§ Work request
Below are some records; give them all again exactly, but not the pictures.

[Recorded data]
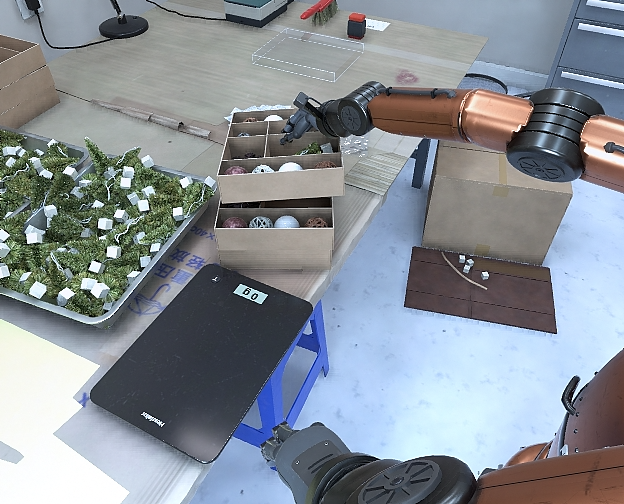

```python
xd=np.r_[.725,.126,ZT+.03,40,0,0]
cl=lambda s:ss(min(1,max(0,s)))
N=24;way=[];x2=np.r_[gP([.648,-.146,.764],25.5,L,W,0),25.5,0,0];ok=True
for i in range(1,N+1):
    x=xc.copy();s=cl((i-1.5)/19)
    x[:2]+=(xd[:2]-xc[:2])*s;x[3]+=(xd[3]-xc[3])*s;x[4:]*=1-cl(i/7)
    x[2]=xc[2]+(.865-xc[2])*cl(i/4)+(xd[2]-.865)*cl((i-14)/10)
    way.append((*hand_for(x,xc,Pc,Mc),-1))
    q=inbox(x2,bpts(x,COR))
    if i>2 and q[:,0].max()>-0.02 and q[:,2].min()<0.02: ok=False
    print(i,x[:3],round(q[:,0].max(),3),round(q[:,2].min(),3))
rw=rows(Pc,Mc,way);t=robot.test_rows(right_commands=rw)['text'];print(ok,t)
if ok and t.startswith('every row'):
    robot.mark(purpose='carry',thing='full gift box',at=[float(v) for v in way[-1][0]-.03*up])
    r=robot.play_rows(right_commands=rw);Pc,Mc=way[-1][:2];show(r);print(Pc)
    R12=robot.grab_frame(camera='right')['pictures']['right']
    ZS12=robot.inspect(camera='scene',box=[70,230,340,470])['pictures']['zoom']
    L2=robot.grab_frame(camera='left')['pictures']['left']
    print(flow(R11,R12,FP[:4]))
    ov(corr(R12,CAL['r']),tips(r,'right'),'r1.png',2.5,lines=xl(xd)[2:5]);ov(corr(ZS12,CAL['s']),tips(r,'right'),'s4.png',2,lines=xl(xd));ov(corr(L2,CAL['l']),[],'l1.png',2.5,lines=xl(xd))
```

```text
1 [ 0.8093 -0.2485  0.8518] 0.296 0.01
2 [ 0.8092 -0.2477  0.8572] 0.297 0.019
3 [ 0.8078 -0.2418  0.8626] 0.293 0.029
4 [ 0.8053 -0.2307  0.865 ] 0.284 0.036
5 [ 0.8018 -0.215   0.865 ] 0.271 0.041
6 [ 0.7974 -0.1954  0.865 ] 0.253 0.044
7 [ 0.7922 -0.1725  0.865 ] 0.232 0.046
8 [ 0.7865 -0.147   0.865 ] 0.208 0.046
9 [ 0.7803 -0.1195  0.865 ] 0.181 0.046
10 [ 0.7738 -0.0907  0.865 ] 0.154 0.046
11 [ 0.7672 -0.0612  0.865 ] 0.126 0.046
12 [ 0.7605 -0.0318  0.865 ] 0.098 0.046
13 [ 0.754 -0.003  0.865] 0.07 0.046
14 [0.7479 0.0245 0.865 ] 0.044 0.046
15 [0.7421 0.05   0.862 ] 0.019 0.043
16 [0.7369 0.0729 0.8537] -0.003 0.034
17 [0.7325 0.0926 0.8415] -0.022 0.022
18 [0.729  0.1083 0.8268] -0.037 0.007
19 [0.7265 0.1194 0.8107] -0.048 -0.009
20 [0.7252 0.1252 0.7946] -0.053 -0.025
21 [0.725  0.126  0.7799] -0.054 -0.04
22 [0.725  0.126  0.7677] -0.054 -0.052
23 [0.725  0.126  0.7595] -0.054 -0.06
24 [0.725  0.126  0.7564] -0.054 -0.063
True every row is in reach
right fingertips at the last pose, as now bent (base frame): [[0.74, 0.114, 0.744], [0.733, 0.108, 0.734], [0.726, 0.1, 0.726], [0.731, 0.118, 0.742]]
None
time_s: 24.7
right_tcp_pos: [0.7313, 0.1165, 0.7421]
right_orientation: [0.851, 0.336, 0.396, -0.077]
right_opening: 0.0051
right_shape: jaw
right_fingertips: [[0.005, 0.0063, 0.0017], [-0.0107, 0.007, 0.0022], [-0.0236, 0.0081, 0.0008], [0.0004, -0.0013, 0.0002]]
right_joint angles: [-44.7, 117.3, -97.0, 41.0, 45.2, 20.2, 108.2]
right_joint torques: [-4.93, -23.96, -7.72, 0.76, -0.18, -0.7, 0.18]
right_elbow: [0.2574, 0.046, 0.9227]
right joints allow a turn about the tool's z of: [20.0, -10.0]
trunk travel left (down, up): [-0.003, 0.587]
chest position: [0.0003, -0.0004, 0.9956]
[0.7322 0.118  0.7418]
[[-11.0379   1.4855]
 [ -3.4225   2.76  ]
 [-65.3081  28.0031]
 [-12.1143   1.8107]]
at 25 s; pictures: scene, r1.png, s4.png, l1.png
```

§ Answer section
```python
xd=np.r_[.725,.126,ZT+.03,40,0,0]
cl=lambda s:ss(min(1,max(0,s)))
N=24;way=[];x2=np.r_[gP([.648,-.146,.764],25.5,L,W,0),25.5,0,0];ok=True
for i in range(1,N+1):
    x=xc.copy();s=cl((i-1.5)/19)
    x[:2]+=(xd[:2]-xc[:2])*s;x[3]+=(xd[3]-xc[3])*s;x[4:]*=1-cl(i/7)
    x[2]=xc[2]+(.865-xc[2])*cl(i/4)+(xd[2]-.865)*cl((i-14)/10)
    way.append((*hand_for(x,xc,Pc,Mc),-1))
    q=inbox(x2,bpts(x,COR))
    if i>2 and q[:,0].max()>-0.02 and q[:,2].min()<0.02: ok=False
    print(i,x[:3],round(q[:,0].max(),3),round(q[:,2].min(),3))
rw=rows(Pc,Mc,way);t=robot.test_rows(right_commands=rw)['text'];print(ok,t)
if ok and t.startswith('every row'):
    robot.mark(purpose='carry',thing='full gift box',at=[float(v) for v in way[-1][0]-.03*up])
    r=robot.play_rows(right_commands=rw);Pc,Mc=way[-1][:2];show(r);print(Pc)
    R12=robot.grab_frame(camera='right')['pictures']['right']
    ZS12=robot.inspect(camera='scene',box=[70,230,340,470])['pictures']['zoom']
    L2=robot.grab_frame(camera='left')['pictures']['left']
    print(flow(R11,R12,FP[:4]))
    ov(corr(R12,CAL['r']),tips(r,'right'),'r1.png',2.5,lines=xl(xd)[2:5]);ov(corr(ZS12,CAL['s']),tips(r,'right'),'s4.png',2,lines=xl(xd));ov(corr(L2,CAL['l']),[],'l1.png',2.5,lines=xl(xd))
```

```text
1 [ 0.8093 -0.2485  0.8518] 0.296 0.01
2 [ 0.8092 -0.2477  0.8572] 0.297 0.019
3 [ 0.8078 -0.2418  0.8626] 0.293 0.029
4 [ 0.8053 -0.2307  0.865 ] 0.284 0.036
5 [ 0.8018 -0.215   0.865 ] 0.271 0.041
6 [ 0.7974 -0.1954  0.865 ] 0.253 0.044
7 [ 0.7922 -0.1725  0.865 ] 0.232 0.046
8 [ 0.7865 -0.147   0.865 ] 0.208 0.046
9 [ 0.7803 -0.1195  0.865 ] 0.181 0.046
10 [ 0.7738 -0.0907  0.865 ] 0.154 0.046
11 [ 0.7672 -0.0612  0.865 ] 0.126 0.046
12 [ 0.7605 -0.0318  0.865 ] 0.098 0.046
13 [ 0.754 -0.003  0.865] 0.07 0.046
14 [0.7479 0.0245 0.865 ] 0.044 0.046
15 [0.7421 0.05   0.862 ] 0.019 0.043
16 [0.7369 0.0729 0.8537] -0.003 0.034
17 [0.7325 0.0926 0.8415] -0.022 0.022
18 [0.729  0.1083 0.8268] -0.037 0.007
19 [0.7265 0.1194 0.8107] -0.048 -0.009
20 [0.7252 0.1252 0.7946] -0.053 -0.025
21 [0.725  0.126  0.7799] -0.054 -0.04
22 [0.725  0.126  0.7677] -0.054 -0.052
23 [0.725  0.126  0.7595] -0.054 -0.06
24 [0.725  0.126  0.7564] -0.054 -0.063
True every row is in reach
right fingertips at the last pose, as now bent (base frame): [[0.74, 0.114, 0.744], [0.733, 0.108, 0.734], [0.726, 0.1, 0.726], [0.731, 0.118, 0.742]]
None
time_s: 24.7
right_tcp_pos: [0.7313, 0.1165, 0.7421]
right_orientation: [0.851, 0.336, 0.396, -0.077]
right_opening: 0.0051
right_shape: jaw
right_fingertips: [[0.005, 0.0063, 0.0017], [-0.0107, 0.007, 0.0022], [-0.0236, 0.0081, 0.0008], [0.0004, -0.0013, 0.0002]]
right_joint angles: [-44.7, 117.3, -97.0, 41.0, 45.2, 20.2, 108.2]
right_joint torques: [-4.93, -23.96, -7.72, 0.76, -0.18, -0.7, 0.18]
right_elbow: [0.2574, 0.046, 0.9227]
right joints allow a turn about the tool's z of: [20.0, -10.0]
trunk travel left (down, up): [-0.003, 0.587]
chest position: [0.0003, -0.0004, 0.9956]
[0.7322 0.118  0.7418]
[[-11.0379   1.4855]
 [ -3.4225   2.76  ]
 [-65.3081  28.0031]
 [-12.1143   1.8107]]
at 25 s; pictures: scene, r1.png, s4.png, l1.png
```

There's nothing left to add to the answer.